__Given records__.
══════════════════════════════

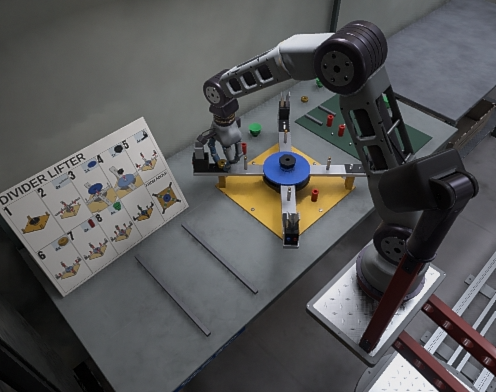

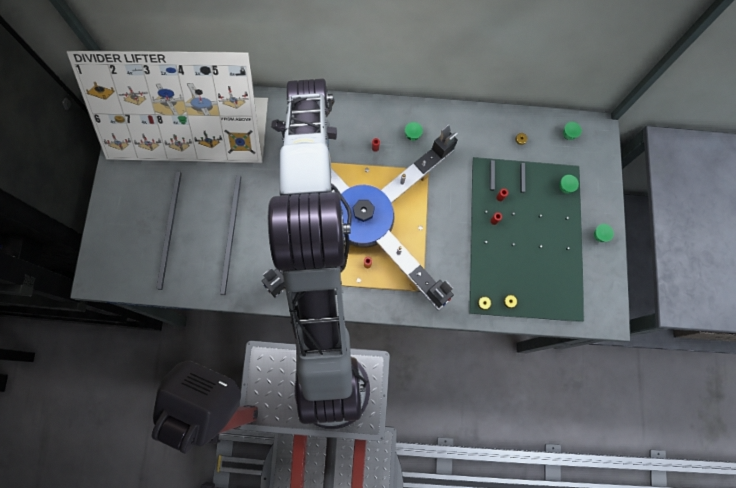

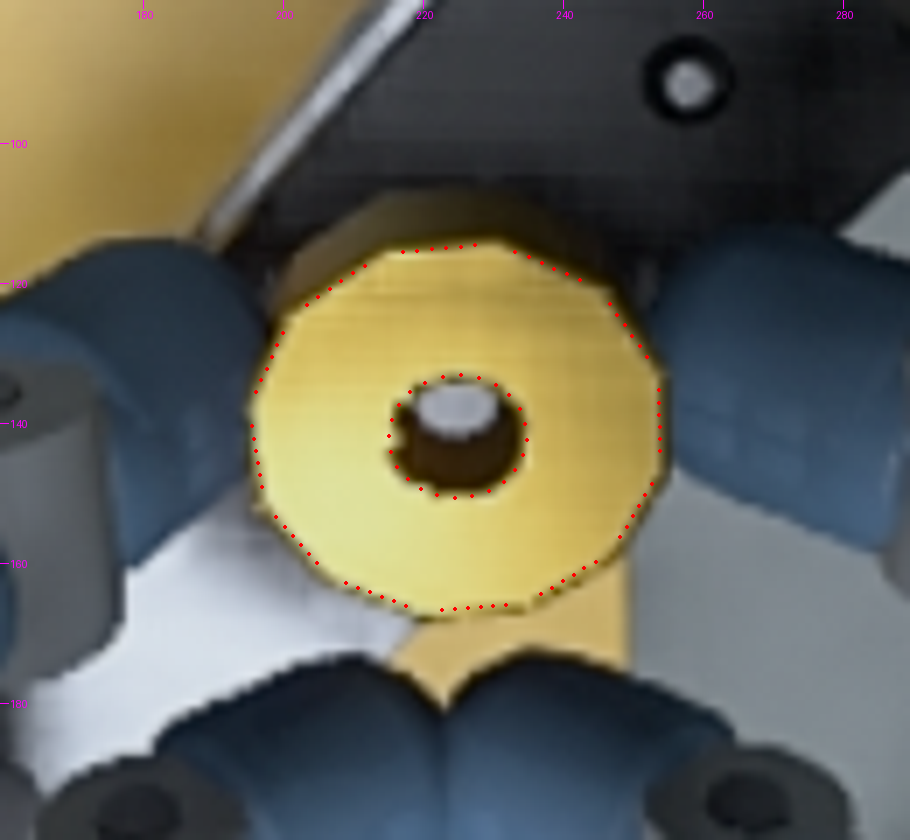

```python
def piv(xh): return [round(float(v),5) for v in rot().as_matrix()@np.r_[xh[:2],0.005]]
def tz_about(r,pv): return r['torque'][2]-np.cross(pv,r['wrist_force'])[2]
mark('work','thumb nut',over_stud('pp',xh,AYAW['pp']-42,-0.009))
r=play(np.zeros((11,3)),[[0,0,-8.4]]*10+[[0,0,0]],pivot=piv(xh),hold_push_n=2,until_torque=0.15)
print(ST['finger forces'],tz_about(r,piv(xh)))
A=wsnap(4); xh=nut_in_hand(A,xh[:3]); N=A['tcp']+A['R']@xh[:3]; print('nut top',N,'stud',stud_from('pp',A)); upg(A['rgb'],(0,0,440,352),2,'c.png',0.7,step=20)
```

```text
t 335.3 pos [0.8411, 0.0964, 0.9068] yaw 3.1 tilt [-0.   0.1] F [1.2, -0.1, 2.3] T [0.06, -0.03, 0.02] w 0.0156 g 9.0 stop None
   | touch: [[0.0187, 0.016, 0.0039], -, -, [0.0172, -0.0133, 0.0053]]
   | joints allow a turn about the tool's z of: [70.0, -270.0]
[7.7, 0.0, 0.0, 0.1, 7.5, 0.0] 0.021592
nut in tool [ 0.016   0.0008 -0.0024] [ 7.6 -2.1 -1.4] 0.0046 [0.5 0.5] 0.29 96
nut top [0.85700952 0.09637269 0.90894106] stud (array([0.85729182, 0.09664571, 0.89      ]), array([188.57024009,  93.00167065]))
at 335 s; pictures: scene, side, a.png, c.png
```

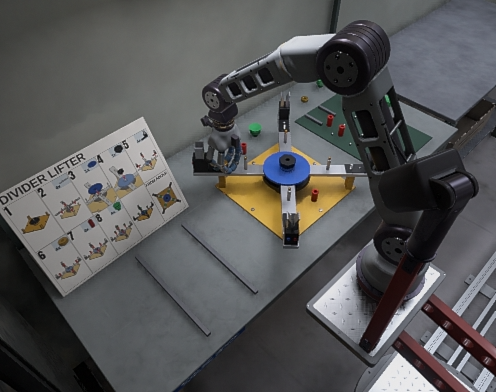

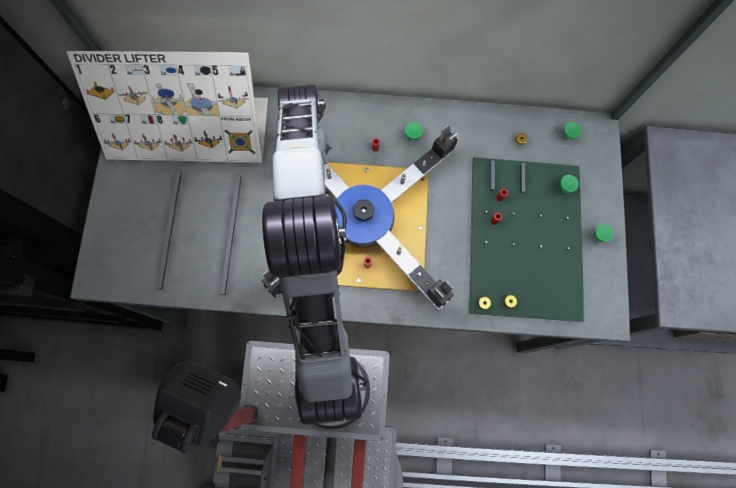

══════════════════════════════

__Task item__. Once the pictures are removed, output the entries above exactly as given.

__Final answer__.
```python
def piv(xh): return [round(float(v),5) for v in rot().as_matrix()@np.r_[xh[:2],0.005]]
def tz_about(r,pv): return r['torque'][2]-np.cross(pv,r['wrist_force'])[2]
mark('work','thumb nut',over_stud('pp',xh,AYAW['pp']-42,-0.009))
r=play(np.zeros((11,3)),[[0,0,-8.4]]*10+[[0,0,0]],pivot=piv(xh),hold_push_n=2,until_torque=0.15)
print(ST['finger forces'],tz_about(r,piv(xh)))
A=wsnap(4); xh=nut_in_hand(A,xh[:3]); N=A['tcp']+A['R']@xh[:3]; print('nut top',N,'stud',stud_from('pp',A)); upg(A['rgb'],(0,0,440,352),2,'c.png',0.7,step=20)
```

```text
t 335.3 pos [0.8411, 0.0964, 0.9068] yaw 3.1 tilt [-0.   0.1] F [1.2, -0.1, 2.3] T [0.06, -0.03, 0.02] w 0.0156 g 9.0 stop None
   | touch: [[0.0187, 0.016, 0.0039], -, -, [0.0172, -0.0133, 0.0053]]
   | joints allow a turn about the tool's z of: [70.0, -270.0]
[7.7, 0.0, 0.0, 0.1, 7.5, 0.0] 0.021592
nut in tool [ 0.016   0.0008 -0.0024] [ 7.6 -2.1 -1.4] 0.0046 [0.5 0.5] 0.29 96
nut top [0.85700952 0.09637269 0.90894106] stud (array([0.85729182, 0.09664571, 0.89      ]), array([188.57024009,  93.00167065]))
at 335 s; pictures: scene, side, a.png, c.png
```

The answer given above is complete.